A new study led by Prof David Sharp, Centre Director at UK DRI Care Research & Technology, has used a state-of-the-art blood test to track damage to the brain in people who have sustained traumatic brain injury (TBI). Measuring the protein biomarker in the blood will provide a simpler, more accurate way to predict clinical outcomes and may help to identify those at higher risk of developing dementia. The study is published today (29 September) in Science Translational Medicine.
Around 50 million people each year worldwide experience TBI as a result of head injury. In the brains of these individuals, the neurons encounter severe stretching and sheering forces which cause damage to their axons, the part which transmits electrical signals. Axonal damage is the best predictor of clinical outcomes and recovery but has been difficult to measure in patients.

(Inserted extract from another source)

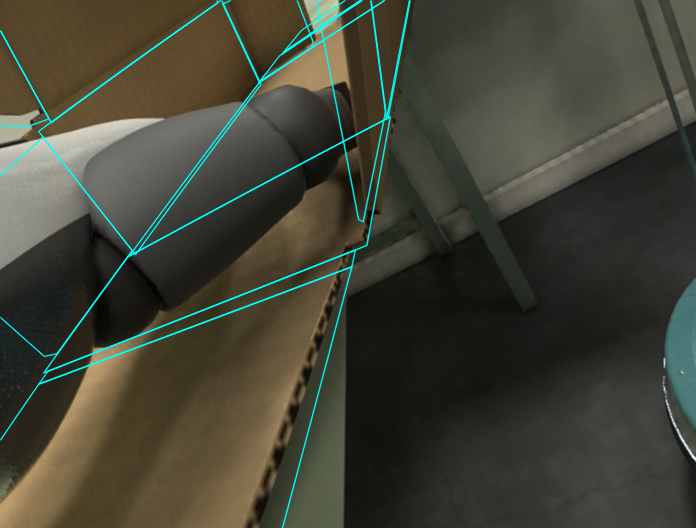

The team from the UK DRI Care Research and Technology Centre, based at Imperial College London, set out to identify a chemical that could be easily detected in the blood - a biomarker - that would accurately reflect this axonal damage in the brain after TBI. A multicentre study was established involving over 200 patients who had experienced moderate to severe TBI, recruited from eight major trauma centres across Europe. In 56% of cases the injuries were classed as ‘high energy’, involving falls from over 3 metres or collisions at more than 30km/hour, with the majority of these caused by road traffic accidents.

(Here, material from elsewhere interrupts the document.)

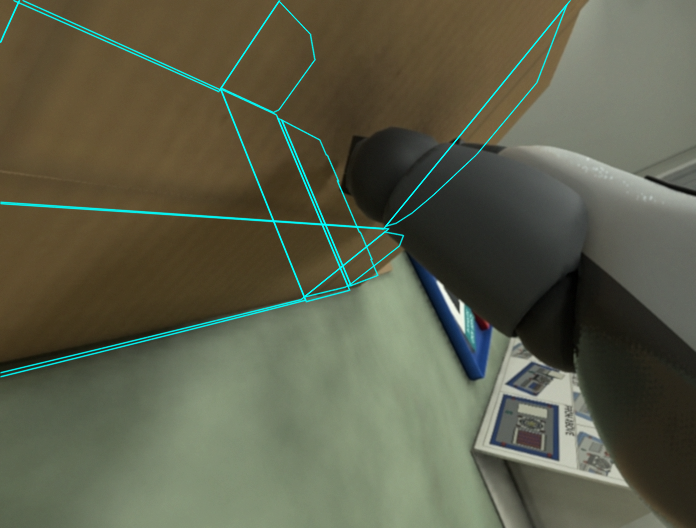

To find a suitable protein marker, the researchers harnessed cutting-edge technology called single molecule array (SiMoA) that can measure sub-femtomolar (10-16) levels of chemicals in the blood. Starting their search by detecting proteins that are important to the structure of the axons, they found that measuring blood levels of neurofilament light provided a remarkably accurate long-term prognosis for the patient. Neurofilament light has become a useful tool for diagnosis, monitoring and prognosis across neurodegenerative disease like Alzheimer’s, but its potential for use in TBI has not been fully assessed and optimised until now.